November 1837 St. Eugene wrote a long detailed letter to Fr. Guigues at Notre Dame de L’Osier stating for him the requirements and mandatory/obligatory ceremonies to be carried out during a mission.  Explicit authorization was required before any could be omitted.

The letter is long so I select only part for this reflection.

What is prescribed in the Rule as for example the entry of missionaries into a place they are going to evangelize, cannot be suppressed, even temporarily, except by an explicit authorization from me. The consecration to the Blessed Virgin, the renewal of baptismal promises, the promulgation of the law, the procession of the Blessed Sacrament, the funeral service and the instruction after the Gospel of the Requiem High Mass as well as the procession and absolution at the cemetery, the first procession known as the penitential procession, the exercise preparatory to the act of contrition and the separate act of contrition for both sexes, the general Communion, are obligatory in all the missions. […]The consecration to the Blessed Virgin is made when the procession held in honour of the Mother of God comes back; it is quite obligatory. It is made from the pulpit, before the Blessed Virgin’s statue, placed on a throne, as beautiful as the locality can provide. What is not indispensable is girls publicly renouncing dances and other dangerous recreations. These things can be more or less explicitly included in the act of consecration that is made in their name from the pulpit. […] The renewal of the baptismal promises is obligatory. […] The service for the dead, the homily after [the Gospel of] the Requiem High Mass, the procession and the absolution at the cemetery with some pious words suitable for the occasion, if the weather is good for going outside, are obligatory. […] On the day of the men’s general Communion, you must not fail to inform them that after the Agnus Dei of the Mass, the kiss of peace will come from the altar to be given to the entire community. How it should be done must be explained well in order to avoid any confusion and, at the right moment, two missionaries will go to receive the kiss of peace from the celebrant and then take it to the first person in each row, who will turn towards his neighbour to pass on the kiss of peace; this one to the next and so on. If they know how to say: pax tecum, et cum spiritu tuo, well and good, if not, it does not matter, what is essential is that the entire congregation gives the kiss of peace. If the missionary, seeing the people spiritually renewed, embracing one another through the impulse of divine love and giving one another the kiss of peace before receiving Holy Communion, can contain his tears, let him place his hand on his chest to find out if he may not have a stone there instead of the heart.
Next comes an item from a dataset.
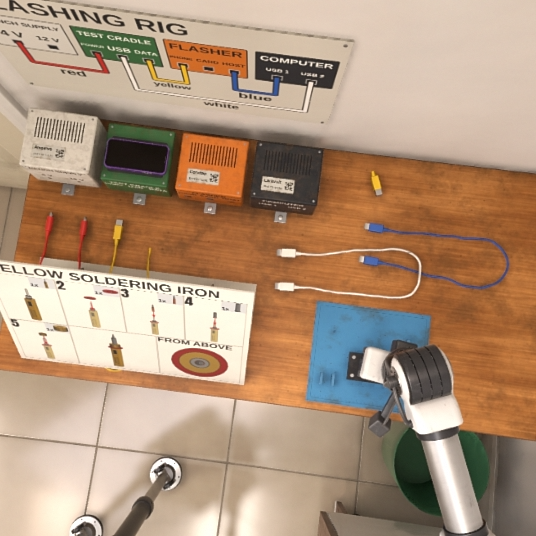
 This, my dear child, is what the good Lord inspires me to tell you today…” (652:IX in Oblate Writings)

Once in a while  during Mass I wonder if the Presider really notices each of us in the pews, if he really sees us.  Even at communion although he might look at us briefly as we are given the Eucharist there is no hint of recognition or of the joy we are about to receive.  Indeed there does not seem to be much in the way of when they give us the Eucharist.  Has it become just a part of the job?  It is not like that with all, but certainly with some.  Do they not care what they are sharing with us?
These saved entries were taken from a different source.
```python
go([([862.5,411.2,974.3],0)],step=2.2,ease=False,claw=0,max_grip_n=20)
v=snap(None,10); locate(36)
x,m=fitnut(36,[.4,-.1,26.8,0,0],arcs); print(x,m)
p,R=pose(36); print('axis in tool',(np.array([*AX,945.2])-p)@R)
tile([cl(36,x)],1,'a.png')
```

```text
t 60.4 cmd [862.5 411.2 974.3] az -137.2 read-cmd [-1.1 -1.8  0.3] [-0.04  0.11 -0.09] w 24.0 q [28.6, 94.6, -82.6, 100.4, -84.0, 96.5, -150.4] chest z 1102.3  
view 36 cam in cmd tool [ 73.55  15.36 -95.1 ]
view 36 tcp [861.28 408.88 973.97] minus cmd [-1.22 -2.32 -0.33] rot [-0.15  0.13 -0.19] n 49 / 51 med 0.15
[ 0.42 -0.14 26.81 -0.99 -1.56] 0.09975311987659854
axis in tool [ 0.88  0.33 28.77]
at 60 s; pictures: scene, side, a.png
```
I am a Eucharistic Minister and it is with profound joy that I be able to say “The Body of Christ” as I hold the bread or the host up before their eyes, before giving it to them.  What greater gift than to be able to offer the Eucharist to another?

Sometimes during daily Mass when we celebrate with the Kiss of Peace – it is of course said by the priest but then he might move quickly on to the next part of the Mass.  Does he not realise that this is our chance to greet each other with joy.  We have just said the Our Father.  ‘Give us today our daily bread, and forgive us our sins as we forgive those who sin against us…’ What could be more natural.  I know that sometimes I attend the Mass seemingly without life but it is then that I need it the most.  I need to be able to celebrate with my brothers and sisters.  My wish of peace, the peace of my Crucified Christ is real and deeply felt – it is not just empty words for my heart is fully engaged.  I wish that it were so for others and that includes the Presider. It cannot be rote for any of us.